Consider NATO’s missiles ringing the Russian Homeland. For NATO, they were defensive—designed to deter the Soviet Union from extending its borders westward. For the Kremlin, however, NATO’s missiles were offensive—evidence of the West’s determination to reduce the USSR to rubble.

New Soviet Tracking Radar Detected in Cuba

On September 19th, 1962, the National Security Agency announced that on September 15th it had intercepted “the first reported signal [in Cuba] identified as SPOON REST.…SPOON REST radars have been used by the Soviets as target acquisition radars serving SA-2 missile sites.” (See facsimile of this release at head of this chapter.)

The SPOON REST target acquisition radar would track all aircraft within range of its deadly antiaircraft missiles. A second radar, the FRUIT SET, would guide the SA-2 to its target.

This SPOON REST intercept was evidence that the SAM sites in Cuba were approaching operational status—but were not there yet. The U-2s were still safe from these defensive missiles.

It didn’t matter. The mere advent of these deadly defensive missiles had frightened high-level Washington policy-makers into blinding the U-2s’ powerful eyes—thereby blinding themselves.

 

Email your questions to phufstader@sbcglobal.net or post a comment.

Sources and Notes

McCone’s September 16th cable to General Carter is document 28 in Mary McAuliffe, ed., CIA Documents on the Cuban Missile Crisis, 1962. Washington, D.C.: October 1992.

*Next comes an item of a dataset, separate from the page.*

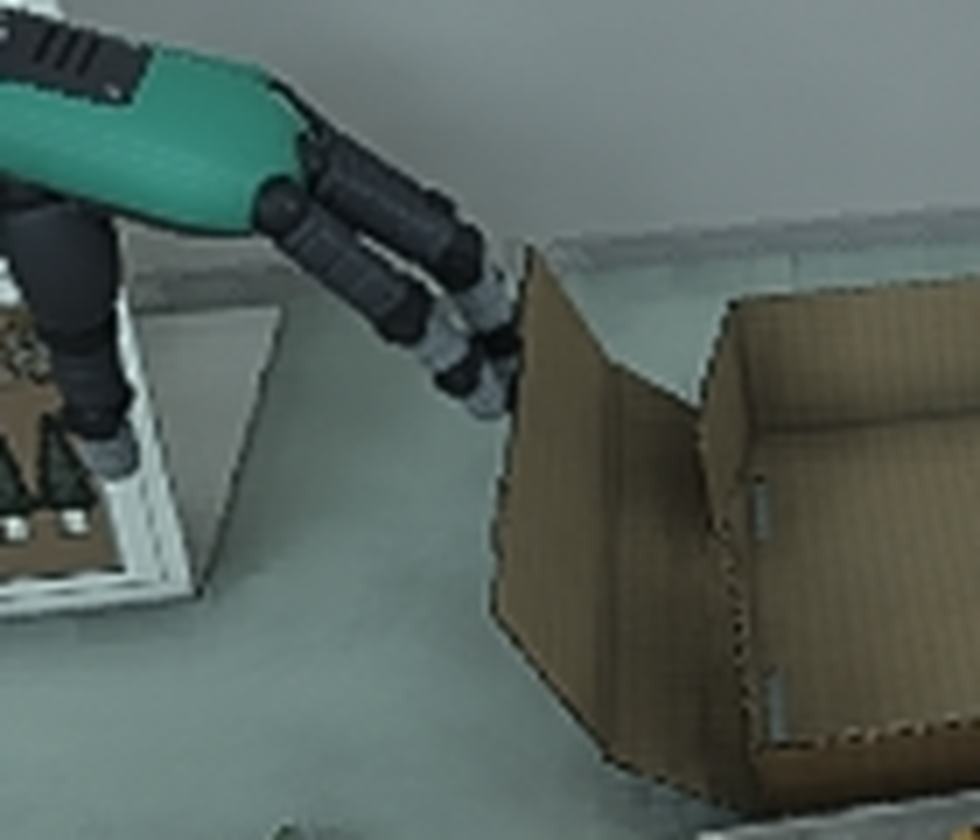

McCone first warned that the Soviets were planning to use Cuba as a strategic missile base on August 10, 1962.

I acquired the NSA electronic release concerning the SPOON REST radar signals from the agency’s Cuban Missile Crisis Document Archive for 1962: http://www.nsa.gov/public_info/declass/cuban_missile_crisis/1962.shtml. The “distribution list” for this release has been blacked out (see the facsimile at the head of this chapter). This means that we can’t determine who received it, and thus who knew about this important step-up in the readiness of Soviet air defenses in Cuba.